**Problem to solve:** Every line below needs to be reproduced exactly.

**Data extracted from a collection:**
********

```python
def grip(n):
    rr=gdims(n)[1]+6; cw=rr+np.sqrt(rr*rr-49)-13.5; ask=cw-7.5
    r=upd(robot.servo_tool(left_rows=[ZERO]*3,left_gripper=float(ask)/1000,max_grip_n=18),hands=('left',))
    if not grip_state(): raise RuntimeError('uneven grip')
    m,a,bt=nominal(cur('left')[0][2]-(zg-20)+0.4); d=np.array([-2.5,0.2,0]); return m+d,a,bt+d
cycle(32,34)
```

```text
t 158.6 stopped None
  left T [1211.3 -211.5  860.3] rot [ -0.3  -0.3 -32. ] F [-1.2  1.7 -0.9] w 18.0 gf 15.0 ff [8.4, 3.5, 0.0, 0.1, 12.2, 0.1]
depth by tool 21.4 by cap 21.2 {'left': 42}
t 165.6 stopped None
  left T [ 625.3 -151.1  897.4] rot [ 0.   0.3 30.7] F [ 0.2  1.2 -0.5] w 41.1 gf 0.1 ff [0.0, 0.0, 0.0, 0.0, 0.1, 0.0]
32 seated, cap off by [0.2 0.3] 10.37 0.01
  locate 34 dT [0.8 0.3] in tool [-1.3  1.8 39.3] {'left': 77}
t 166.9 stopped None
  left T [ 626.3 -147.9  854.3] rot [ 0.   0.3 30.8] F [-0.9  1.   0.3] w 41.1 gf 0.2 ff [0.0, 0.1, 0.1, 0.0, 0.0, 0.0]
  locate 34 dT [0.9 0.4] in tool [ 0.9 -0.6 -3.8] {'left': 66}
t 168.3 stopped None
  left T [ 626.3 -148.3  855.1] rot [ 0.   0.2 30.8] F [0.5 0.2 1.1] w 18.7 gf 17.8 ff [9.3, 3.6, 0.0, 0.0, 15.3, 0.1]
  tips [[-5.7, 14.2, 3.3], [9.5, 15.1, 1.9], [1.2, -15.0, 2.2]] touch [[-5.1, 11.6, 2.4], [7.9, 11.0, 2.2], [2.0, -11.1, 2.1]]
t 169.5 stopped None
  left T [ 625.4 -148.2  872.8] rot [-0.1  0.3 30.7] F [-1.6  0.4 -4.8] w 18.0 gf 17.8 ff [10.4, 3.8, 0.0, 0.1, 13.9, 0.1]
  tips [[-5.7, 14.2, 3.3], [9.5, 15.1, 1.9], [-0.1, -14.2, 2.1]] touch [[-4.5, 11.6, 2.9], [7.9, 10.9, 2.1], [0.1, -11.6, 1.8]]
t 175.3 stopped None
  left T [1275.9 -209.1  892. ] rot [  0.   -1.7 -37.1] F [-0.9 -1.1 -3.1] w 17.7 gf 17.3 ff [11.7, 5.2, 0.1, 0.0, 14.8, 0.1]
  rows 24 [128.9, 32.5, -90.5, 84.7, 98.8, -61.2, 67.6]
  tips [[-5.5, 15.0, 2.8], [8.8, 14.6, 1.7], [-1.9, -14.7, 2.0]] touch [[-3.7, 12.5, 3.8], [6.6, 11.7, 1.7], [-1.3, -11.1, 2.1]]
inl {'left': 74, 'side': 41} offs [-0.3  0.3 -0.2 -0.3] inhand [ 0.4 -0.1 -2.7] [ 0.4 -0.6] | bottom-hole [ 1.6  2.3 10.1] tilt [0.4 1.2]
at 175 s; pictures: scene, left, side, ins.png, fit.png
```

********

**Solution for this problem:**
```python
def grip(n):
    rr=gdims(n)[1]+6; cw=rr+np.sqrt(rr*rr-49)-13.5; ask=cw-7.5
    r=upd(robot.servo_tool(left_rows=[ZERO]*3,left_gripper=float(ask)/1000,max_grip_n=18),hands=('left',))
    if not grip_state(): raise RuntimeError('uneven grip')
    m,a,bt=nominal(cur('left')[0][2]-(zg-20)+0.4); d=np.array([-2.5,0.2,0]); return m+d,a,bt+d
cycle(32,34)
```

```text
t 158.6 stopped None
  left T [1211.3 -211.5  860.3] rot [ -0.3  -0.3 -32. ] F [-1.2  1.7 -0.9] w 18.0 gf 15.0 ff [8.4, 3.5, 0.0, 0.1, 12.2, 0.1]
depth by tool 21.4 by cap 21.2 {'left': 42}
t 165.6 stopped None
  left T [ 625.3 -151.1  897.4] rot [ 0.   0.3 30.7] F [ 0.2  1.2 -0.5] w 41.1 gf 0.1 ff [0.0, 0.0, 0.0, 0.0, 0.1, 0.0]
32 seated, cap off by [0.2 0.3] 10.37 0.01
  locate 34 dT [0.8 0.3] in tool [-1.3  1.8 39.3] {'left': 77}
t 166.9 stopped None
  left T [ 626.3 -147.9  854.3] rot [ 0.   0.3 30.8] F [-0.9  1.   0.3] w 41.1 gf 0.2 ff [0.0, 0.1, 0.1, 0.0, 0.0, 0.0]
  locate 34 dT [0.9 0.4] in tool [ 0.9 -0.6 -3.8] {'left': 66}
t 168.3 stopped None
  left T [ 626.3 -148.3  855.1] rot [ 0.   0.2 30.8] F [0.5 0.2 1.1] w 18.7 gf 17.8 ff [9.3, 3.6, 0.0, 0.0, 15.3, 0.1]
  tips [[-5.7, 14.2, 3.3], [9.5, 15.1, 1.9], [1.2, -15.0, 2.2]] touch [[-5.1, 11.6, 2.4], [7.9, 11.0, 2.2], [2.0, -11.1, 2.1]]
t 169.5 stopped None
  left T [ 625.4 -148.2  872.8] rot [-0.1  0.3 30.7] F [-1.6  0.4 -4.8] w 18.0 gf 17.8 ff [10.4, 3.8, 0.0, 0.1, 13.9, 0.1]
  tips [[-5.7, 14.2, 3.3], [9.5, 15.1, 1.9], [-0.1, -14.2, 2.1]] touch [[-4.5, 11.6, 2.9], [7.9, 10.9, 2.1], [0.1, -11.6, 1.8]]
t 175.3 stopped None
  left T [1275.9 -209.1  892. ] rot [  0.   -1.7 -37.1] F [-0.9 -1.1 -3.1] w 17.7 gf 17.3 ff [11.7, 5.2, 0.1, 0.0, 14.8, 0.1]
  rows 24 [128.9, 32.5, -90.5, 84.7, 98.8, -61.2, 67.6]
  tips [[-5.5, 15.0, 2.8], [8.8, 14.6, 1.7], [-1.9, -14.7, 2.0]] touch [[-3.7, 12.5, 3.8], [6.6, 11.7, 1.7], [-1.3, -11.1, 2.1]]
inl {'left': 74, 'side': 41} offs [-0.3  0.3 -0.2 -0.3] inhand [ 0.4 -0.1 -2.7] [ 0.4 -0.6] | bottom-hole [ 1.6  2.3 10.1] tilt [0.4 1.2]
at 175 s; pictures: scene, left, side, ins.png, fit.png
```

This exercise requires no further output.